国民が勝った。大統領の職務は停止され、大韓民国は再び完全な民主共和国に向けた長い旅程の入り口に立った。
2016年12月9日午後4時10分、大韓民国の朴槿恵(パク・クネ)大統領の弾劾訴追案が国会を通過した。国会は憲法によって反憲法勢力を断罪するという主権者の峻厳な命令に逆らえなかった。この日、国会本会議で無記名秘密投票で行われた大統領弾劾訴追案の表決には、在籍議員300人のうち299人が参加した。結果は賛成234票、反対56票、棄権2票、無効7票で、弾劾案可決要件の在籍議員3分の2(200人)の賛成を超えた。
国会は表決の後、弾劾議決書の正本を憲法裁判所(憲法裁)に提出し、憲法裁はろうそく集会の民心と国会の圧倒的な可決というプレッシャーのなか、最長180日間の弾劾審判(主審・カン・イルウォン裁判官)に入った。 午後7時3分、大統領府に弾劾議決書が手渡された瞬間、朴大統領の権限は停止され、黄教安(ファン・ギョアン)首相が大統領権限代行を務めることになった。これに先立ち、朴大統領は弾劾案可決直後に閣僚懇談会を開き、「国民の皆様に誠に申し訳ない」、「憲法裁の弾劾審判と特検捜査に落ち着いて淡々とした気持ちで対応する」と明らかにした。
セヌリ党のチョン・ジンソク院内代表は「韓国の憲政史において不幸なことだが、与野党が再び協治の舞台に出て知恵を集めなければならない時」と明らかにした。共に民主党のウ・サンホ院内代表は「民生の安定対策を早期に発表するなど、国会が主導的に国家混乱の解消策を講じる」と明らかにし、国民の党のパク・チウォン院内代表は「李承晩(イ・スンマン)、朴正煕(パク・チョンヒ)パラダイムをもう終わらせ、新たなリーダーシップの大韓民国として進まなければならない」と話した。
市民社会は今回の弾劾案可決を、遠い旅程の中の峠をひとつ越えたに過ぎないと意志を固めた。
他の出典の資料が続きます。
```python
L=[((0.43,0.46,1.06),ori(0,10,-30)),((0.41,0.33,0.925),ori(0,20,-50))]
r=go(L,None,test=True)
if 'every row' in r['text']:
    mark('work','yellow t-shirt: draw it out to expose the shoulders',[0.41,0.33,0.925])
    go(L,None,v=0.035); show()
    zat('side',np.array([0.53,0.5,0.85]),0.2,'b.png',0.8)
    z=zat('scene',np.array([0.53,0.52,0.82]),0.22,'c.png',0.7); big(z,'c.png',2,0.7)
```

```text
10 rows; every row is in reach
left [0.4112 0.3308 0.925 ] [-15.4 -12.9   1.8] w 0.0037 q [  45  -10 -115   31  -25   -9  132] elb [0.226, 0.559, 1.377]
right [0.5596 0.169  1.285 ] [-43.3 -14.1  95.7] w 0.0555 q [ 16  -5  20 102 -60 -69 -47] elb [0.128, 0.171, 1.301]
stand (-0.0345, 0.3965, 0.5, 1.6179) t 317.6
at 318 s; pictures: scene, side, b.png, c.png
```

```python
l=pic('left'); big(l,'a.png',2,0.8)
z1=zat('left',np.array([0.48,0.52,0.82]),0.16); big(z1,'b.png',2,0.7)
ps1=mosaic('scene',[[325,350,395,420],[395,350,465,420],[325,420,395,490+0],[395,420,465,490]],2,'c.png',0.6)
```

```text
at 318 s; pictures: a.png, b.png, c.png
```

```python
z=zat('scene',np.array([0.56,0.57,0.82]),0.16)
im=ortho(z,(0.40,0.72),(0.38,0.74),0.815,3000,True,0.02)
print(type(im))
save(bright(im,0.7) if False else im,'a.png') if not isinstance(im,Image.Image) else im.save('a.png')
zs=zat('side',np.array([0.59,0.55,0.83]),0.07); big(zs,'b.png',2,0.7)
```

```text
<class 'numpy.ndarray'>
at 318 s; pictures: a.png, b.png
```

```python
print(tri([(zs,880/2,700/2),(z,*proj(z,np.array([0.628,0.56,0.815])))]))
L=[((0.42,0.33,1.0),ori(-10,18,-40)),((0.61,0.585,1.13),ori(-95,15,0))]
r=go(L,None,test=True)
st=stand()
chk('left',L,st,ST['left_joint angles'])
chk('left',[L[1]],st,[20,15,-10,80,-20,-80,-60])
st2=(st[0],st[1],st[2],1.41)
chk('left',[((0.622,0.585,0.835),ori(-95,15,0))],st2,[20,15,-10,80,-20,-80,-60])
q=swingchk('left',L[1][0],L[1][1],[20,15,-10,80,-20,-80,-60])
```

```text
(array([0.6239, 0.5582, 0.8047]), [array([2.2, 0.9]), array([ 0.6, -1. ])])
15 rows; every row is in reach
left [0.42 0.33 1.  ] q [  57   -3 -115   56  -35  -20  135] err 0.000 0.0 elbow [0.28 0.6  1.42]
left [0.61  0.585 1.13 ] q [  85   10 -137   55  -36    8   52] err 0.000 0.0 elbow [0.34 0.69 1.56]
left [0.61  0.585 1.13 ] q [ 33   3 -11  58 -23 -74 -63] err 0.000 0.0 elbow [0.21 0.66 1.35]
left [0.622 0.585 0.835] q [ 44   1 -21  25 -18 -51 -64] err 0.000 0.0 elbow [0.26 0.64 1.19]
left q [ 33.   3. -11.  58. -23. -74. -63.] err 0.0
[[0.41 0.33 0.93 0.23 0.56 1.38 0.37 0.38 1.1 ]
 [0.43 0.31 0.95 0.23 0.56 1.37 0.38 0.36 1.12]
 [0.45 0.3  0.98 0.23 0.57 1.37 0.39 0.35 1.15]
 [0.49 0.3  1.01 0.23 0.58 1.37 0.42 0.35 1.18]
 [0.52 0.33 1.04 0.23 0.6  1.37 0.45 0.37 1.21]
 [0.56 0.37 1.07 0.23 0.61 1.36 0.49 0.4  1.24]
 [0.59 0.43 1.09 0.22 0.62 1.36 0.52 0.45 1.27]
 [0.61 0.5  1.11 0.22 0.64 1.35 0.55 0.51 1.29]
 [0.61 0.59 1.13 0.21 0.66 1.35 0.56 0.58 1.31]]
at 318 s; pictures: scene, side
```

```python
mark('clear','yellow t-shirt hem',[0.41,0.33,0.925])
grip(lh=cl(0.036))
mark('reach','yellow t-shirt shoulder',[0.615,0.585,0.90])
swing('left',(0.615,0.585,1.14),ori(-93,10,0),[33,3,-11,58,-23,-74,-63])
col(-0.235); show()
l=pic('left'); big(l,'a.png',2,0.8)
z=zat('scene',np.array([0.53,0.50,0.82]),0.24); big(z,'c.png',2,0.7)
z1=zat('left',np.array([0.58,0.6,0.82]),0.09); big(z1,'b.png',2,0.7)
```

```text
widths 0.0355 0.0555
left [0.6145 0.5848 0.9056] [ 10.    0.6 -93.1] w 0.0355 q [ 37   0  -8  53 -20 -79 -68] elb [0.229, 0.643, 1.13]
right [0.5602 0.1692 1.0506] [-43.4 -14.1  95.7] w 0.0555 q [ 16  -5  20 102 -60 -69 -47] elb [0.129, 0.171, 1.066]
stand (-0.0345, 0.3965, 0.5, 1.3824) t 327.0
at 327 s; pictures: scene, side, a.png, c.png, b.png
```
退行的な密室統治の「胴元」と、それに寄生していた古い既得権勢力は、依然として強力な抵抗を予告しているためだ。憲法裁の弾劾審判で、今後予定されている国政正常化の議論で、あるいは大統領選挙を控えた各政治勢力の離合集散の過程で、民心はいつでも裏切られかねないという懸念の表明でもある。国会本会議場で採決を見守ったセウォル号遺族のユ・ギョングン氏は「これからが始まりだ、本当の始まりだ」と涙声で話した。「ろうそく革命」の完成のためには息の長い市民参加と隙のない監視が必要だという訴えである。